A Scroll Redeemed – The Story of the Torah’s Difficult Journey

Jessica Ravitz – Salt Lake Tribune

After Rabbi Moshe Klein, below and far right, completes the new Torah scroll, he joins Rabbi Benny Zippel, left, in singing prayers as Harris Lenowitz holds up the sacred document for all to see. (Rick Egan/The Salt Lake Tribune)

SALT LAKE CITY, UT — Earlier this year, Rabbi Benny Zippel strolled into a Provo store on a rescue mission.

He’d gotten word about a Torah scroll, Judaism’s holiest object, that was in the hands of an antiques dealer. He needed to check it out himself.

“I went to see it and became horrified when I found out that the Scroll [sic], originally from Holocaust-ridden Europe, was getting cut up in single columns, framed and then sold to individual collectors in the area,” the rabbi wrote in a recent statement. That treatment, he described in a phone call, proved “the ultimate sign of desecration.”

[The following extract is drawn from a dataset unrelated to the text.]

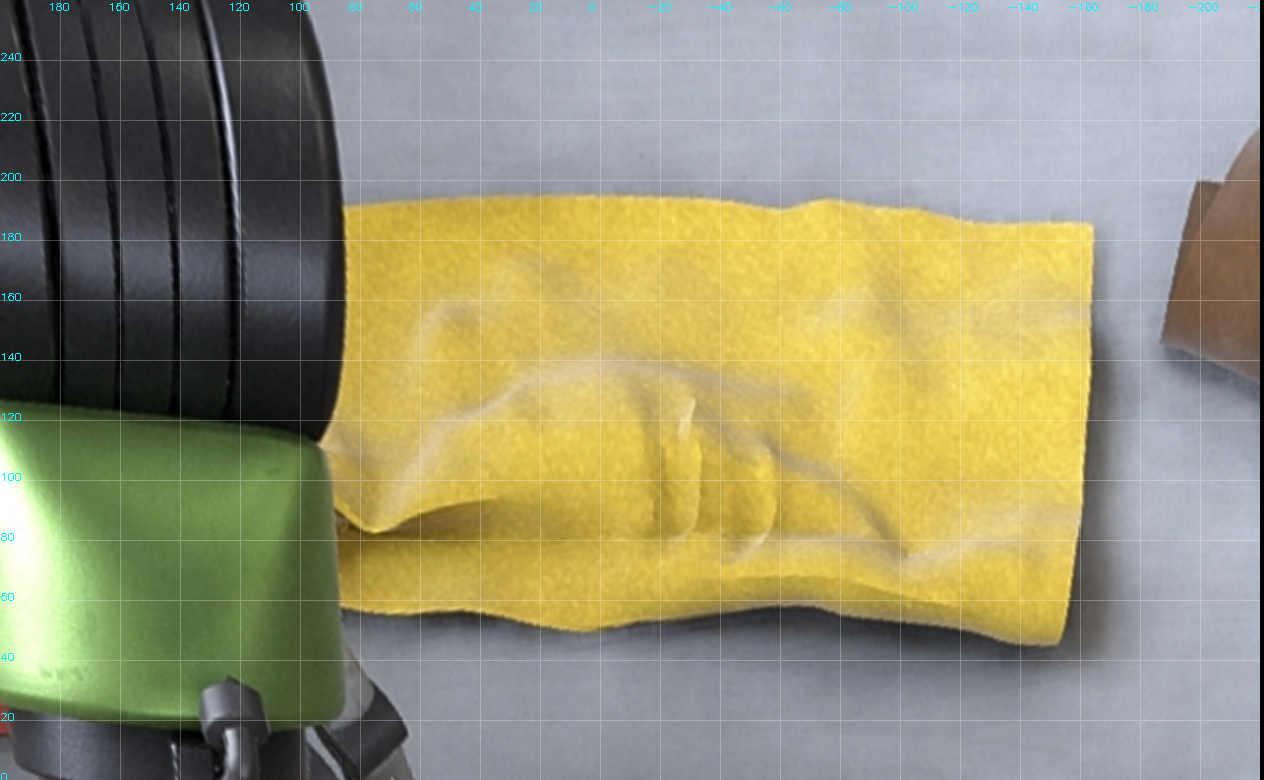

Evoking a commandment he called pidyon shvuyim, or redeeming captives, Zippel offered on the spot to buy what was there. A Torah scroll, which contains the first five books of the Hebrew Bible, is considered a living document by the most observant of Jews. This one, he thought, needed saving.

About nine months later, in a Thursday evening dedication ceremony at Chabad Lubavitch of Utah, the ultra-Orthodox organization Zippel heads, the restored scroll was reborn.

From Poland to Provo

Seventy-six-year-old Alvin Segelman of Orem tipped off Zippel. About a year ago, the retired Rutgers University professor went to visit Brent Ashworth, an attorney who, for 46 years, has been collecting rare books, manuscripts and art. While he was poking around Ashworth’s store, something caught Segelman’s eye.

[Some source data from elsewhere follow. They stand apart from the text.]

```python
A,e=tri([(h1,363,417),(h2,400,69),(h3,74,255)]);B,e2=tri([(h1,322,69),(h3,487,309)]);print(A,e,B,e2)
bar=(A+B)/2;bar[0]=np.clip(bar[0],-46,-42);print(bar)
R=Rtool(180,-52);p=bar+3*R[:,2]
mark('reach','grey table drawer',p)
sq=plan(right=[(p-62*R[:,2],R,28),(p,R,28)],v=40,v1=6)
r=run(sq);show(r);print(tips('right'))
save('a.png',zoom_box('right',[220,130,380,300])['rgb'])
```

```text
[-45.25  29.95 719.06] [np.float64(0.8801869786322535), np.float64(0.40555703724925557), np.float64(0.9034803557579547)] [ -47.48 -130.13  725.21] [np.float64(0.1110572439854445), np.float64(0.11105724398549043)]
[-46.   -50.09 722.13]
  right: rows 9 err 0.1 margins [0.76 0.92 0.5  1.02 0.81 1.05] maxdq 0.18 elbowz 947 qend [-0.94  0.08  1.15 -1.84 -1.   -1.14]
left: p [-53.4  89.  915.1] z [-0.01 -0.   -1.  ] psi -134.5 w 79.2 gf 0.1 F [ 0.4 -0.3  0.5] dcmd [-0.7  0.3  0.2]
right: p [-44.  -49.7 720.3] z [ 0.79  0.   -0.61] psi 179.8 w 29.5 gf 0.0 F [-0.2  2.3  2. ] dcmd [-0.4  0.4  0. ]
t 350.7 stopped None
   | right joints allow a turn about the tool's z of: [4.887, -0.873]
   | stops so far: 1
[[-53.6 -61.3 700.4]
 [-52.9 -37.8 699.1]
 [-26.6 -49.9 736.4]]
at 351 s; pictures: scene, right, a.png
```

“I noticed, hanging on his wall, what to me was obviously part of a Torah scroll. It struck my attention because the damn thing was hanging upside-down,” Segelman recalled with a laugh. “I said, ‘Where the hell did you get this thing?’ ”

Ashworth, who counts among his collectibles a first edition King James Bible from 1611, had been in the market for old Torah scrolls. He’d purchased a fragment from a 500-year-old Moroccan deerskin scroll from a Jerusalem dealer. And along with the piece framed on the wall, he had bought a larger section that is from Eastern Europe and believed to have predated the Holocaust. That one spoke to Segelman, who says Nazis killed 67 of his relatives.

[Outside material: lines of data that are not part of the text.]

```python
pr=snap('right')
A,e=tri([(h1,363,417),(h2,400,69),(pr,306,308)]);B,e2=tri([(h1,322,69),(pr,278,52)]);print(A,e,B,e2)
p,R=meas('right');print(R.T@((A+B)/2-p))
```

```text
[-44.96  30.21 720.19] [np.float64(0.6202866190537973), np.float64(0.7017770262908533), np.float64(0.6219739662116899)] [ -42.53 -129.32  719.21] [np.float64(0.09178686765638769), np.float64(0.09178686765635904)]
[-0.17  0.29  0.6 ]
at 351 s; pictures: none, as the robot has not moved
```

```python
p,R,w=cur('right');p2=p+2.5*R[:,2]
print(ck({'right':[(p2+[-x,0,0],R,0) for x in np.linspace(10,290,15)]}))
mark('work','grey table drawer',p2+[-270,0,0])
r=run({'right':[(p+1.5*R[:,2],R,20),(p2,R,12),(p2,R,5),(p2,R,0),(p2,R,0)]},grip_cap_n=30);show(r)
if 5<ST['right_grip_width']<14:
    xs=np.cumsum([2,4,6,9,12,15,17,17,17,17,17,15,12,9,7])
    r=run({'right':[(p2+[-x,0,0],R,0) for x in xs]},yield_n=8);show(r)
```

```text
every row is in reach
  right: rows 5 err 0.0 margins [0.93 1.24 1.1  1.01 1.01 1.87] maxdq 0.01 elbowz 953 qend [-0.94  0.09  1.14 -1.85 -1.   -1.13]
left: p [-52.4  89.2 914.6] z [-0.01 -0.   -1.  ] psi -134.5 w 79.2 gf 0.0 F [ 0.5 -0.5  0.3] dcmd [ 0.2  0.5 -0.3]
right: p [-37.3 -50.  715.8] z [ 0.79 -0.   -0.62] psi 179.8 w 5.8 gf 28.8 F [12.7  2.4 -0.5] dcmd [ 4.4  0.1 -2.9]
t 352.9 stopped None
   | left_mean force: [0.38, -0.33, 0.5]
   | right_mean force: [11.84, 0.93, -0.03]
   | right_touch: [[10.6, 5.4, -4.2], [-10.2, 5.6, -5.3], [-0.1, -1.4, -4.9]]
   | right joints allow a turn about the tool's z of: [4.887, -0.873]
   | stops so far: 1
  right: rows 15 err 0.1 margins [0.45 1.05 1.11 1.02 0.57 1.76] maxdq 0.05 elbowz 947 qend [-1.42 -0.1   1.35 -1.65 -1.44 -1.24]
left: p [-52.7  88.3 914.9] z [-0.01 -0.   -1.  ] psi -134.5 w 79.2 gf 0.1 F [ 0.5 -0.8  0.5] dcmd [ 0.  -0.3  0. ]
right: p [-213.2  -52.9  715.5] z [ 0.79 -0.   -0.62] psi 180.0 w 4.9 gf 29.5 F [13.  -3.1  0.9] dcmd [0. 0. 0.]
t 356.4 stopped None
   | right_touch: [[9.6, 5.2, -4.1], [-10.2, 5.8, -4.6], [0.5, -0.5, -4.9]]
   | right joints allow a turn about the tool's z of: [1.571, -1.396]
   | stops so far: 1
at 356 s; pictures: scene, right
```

“I said to Brent, ‘I think perhaps someone else should look at this thing.’ ”

Purchasing what Ashworth had was a no-brainer for Zippel, who spoke of the Nazis’ efforts to destroy all things Jewish. On the back of Ashworth’s scroll section – which included part of the book of Exodus, all of Leviticus and part of Numbers, or about one-third of an entire Torah scroll – was a handwritten message, indicating it had belonged to a man in Poland, Zippel said. The rabbi told the store owner it belonged in a Jewish sanctuary.

Ashworth agreed and sold the scroll portion to the rabbi for half of what he’d initially paid.

To be clear and fair, Ashworth had never taken scissors to the sacred item. Zippel knows this. But the guy Ashworth got it from three or four years ago did. Enter Jim Young, owner of Provo’s Brigham Book & Copy, whom Zippel called on next.

Young had framed cut pieces of the scroll that he intended to sell. Zippel purchased what Young still had and said he’ll likely bury those pieces in a Jewish cemetery, a practice observed when sacred text is damaged beyond repair.

Although he repeatedly hung up on a Salt Lake Tribune reporter, Young admitted he “cut a couple pieces” and said he got the scroll from Reid Moon, “a Bible guy and Torah guy in Texas.”

From Turkey (or Turkow) to Texas

Moon, owner of Moon’s LDS Bookstore and the Antiquarian Bible Shoppe in north Dallas, has been working with religious books and antiquities for about 20 years. He said he remembered this scroll well because he bought it from a New York dealer, whose name he couldn’t remember, the week before 9/11. When he made the purchase, the scroll was in six separate sections. Moon said he knew it was incomplete and therefore not kosher for use. Its history was unknown to him, until a Holocaust survivor came in one day and noticed Hebrew writing on the back of the scroll. The writing, she told Moon, was the signature of a Torah scribe, or sofer, and beside it was the name of the country where it originated: Turkey. At least this is what he remembered hearing.

That section never made it to Utah. Young only purchased one section, in early 2002, Moon said. Selling sections or fragments is nothing unusual, he added. A quick search on eBay earlier this week showed about 50 Torah scroll fragments being hawked to would-be Web buyers.

Rabbi Moshe Klein, a fourth-generation sofer living in Brooklyn who became Zippel’s contact in restoring Utah’s newest Torah, knows his scrolls and was unruffled by the Turkey suggestion. Based on its style of writing, he has no doubt this original full Torah scroll came from Poland about 90 years ago. He speculated that perhaps it had been commissioned by someone living in Turkey. When a portion, even a letter, of a Torah scroll is damaged, a sofer is tasked to fix it. Perhaps a piece of parchment had been repaired in Turkey.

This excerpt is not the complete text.